Tendo sido reconhecida pela secção respectiva a alegada oposição, foi determinado pelo acordão de folhas 114 que o recurso prosseguisse nos seus termos.


E, com efeito, do simples confronto dos dois acordãos citados, logo resulta como manifesta a oposição entre eles. Desta forma, e porque os dois acordãos foram proferidos no dominio da mesma legislação e sobre o mesmo ponto de direito, e ambos transitaram em julgado, e de conhecer do presente recurso, no qual foram cumpridas as formalidades legais.
Tudo visto.


Nos termos dos artigos 53 e 56, alinea b), n. 1, do Estatuto Judiciario, 36, n. 1, e 37, n. 1, do Codigo de Processo Penal, e da competencia dos tribunais superiores, conhecer, por meio de recurso, das decisões proferidas pelos tribunais que hierarquicamente lhe estão subordinados.


Nenhum preceito, porem, do Codigo de Processo Penal e legislação complemetar refere expressamente qual deva ser a extensão da apreciação jurisdicional, pelo tribunal superior, da decisão recorrida. Por isso, essa extensão ha-de determinar-se em função dos principios gerais que dominam e orientam o processo penal.


O caracter publico do direito que atraves do processo penal se realiza - o direito punitivo do Estado - impõe que os tribunais superiores possam aplicar livremente as sanções que julgarem adequadas, nos casos sujeitos a sua apreciação, pois so assim aquele direito do estado alcançara plena realização.
Não obsta a este entendimento o n. 2 do paragrafo 3 do artigo 647 do Codigo de Processo Penal, visto esta disposição fixar regras de legitimidade para recorrer, e não um limite de ambito de cognição, em recurso, das decisões judiciais: a amplitude desta cognição referem-se os artigos 663, 665 e 666 do Codigo citado, nos quais não se encontra qualquer limite ao amplo poder dos tribunais de exercerem a sua acção por forma a que justiça se faça e a lei se cumpra.


E tambem o artigo 649 daquele Codigo, embora mande processar e julgar os recursos penais como os agravos civeis, nada preceitua sobre a extensão do objecto dos mesmos recursos. Alias, estas limitações não se compreenderiam, desde que o paragrafo 2 do artigo 447 manda tomar sempre em consideração as agravantes da reincidencia e da sucessão, ainda que não tenham sido alegadas.
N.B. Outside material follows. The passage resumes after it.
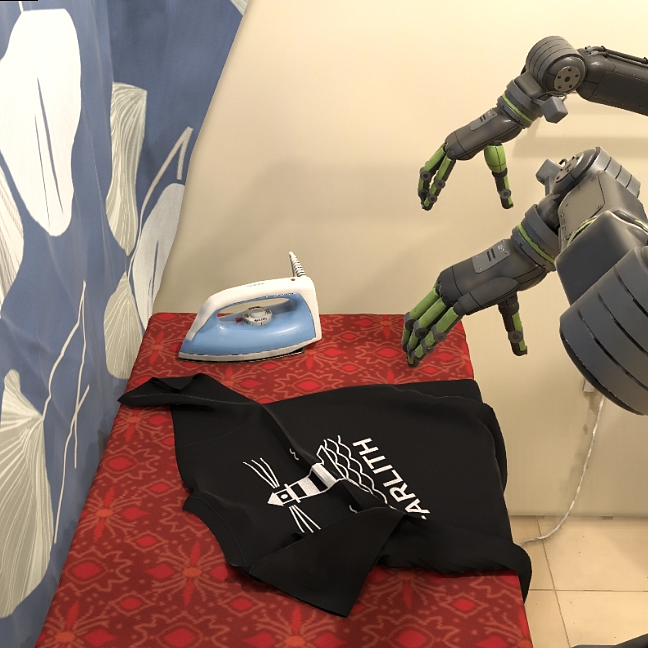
De notar e tambem que a faculdade de os reus recorrentes limitarem o objecto dos recursos - uma das formas pelas quais, viria a ficar praticamente limitado o poder de apreciação dos tribunais superiores,-
- contraria, evidentemente, o fim que se pretende atingir atraves do processo penal, ou seja, a aplicação da sanção justa ao que delinquiu.
Desta forma, na falta de preceito expresso nesse sentido, não pode aquela faculdade ser reconhecida em processo penal, sem embargo de ser admitida pelo Codigo de Processo Civil - artigo 685, - pois e manifesto que os preceitos deste Codigo, apesar de subsidiarios em processo penal, so são aplicaveis a esta forma de processo na medida em que o seu uso não for de encontro a natureza dele, processo penal.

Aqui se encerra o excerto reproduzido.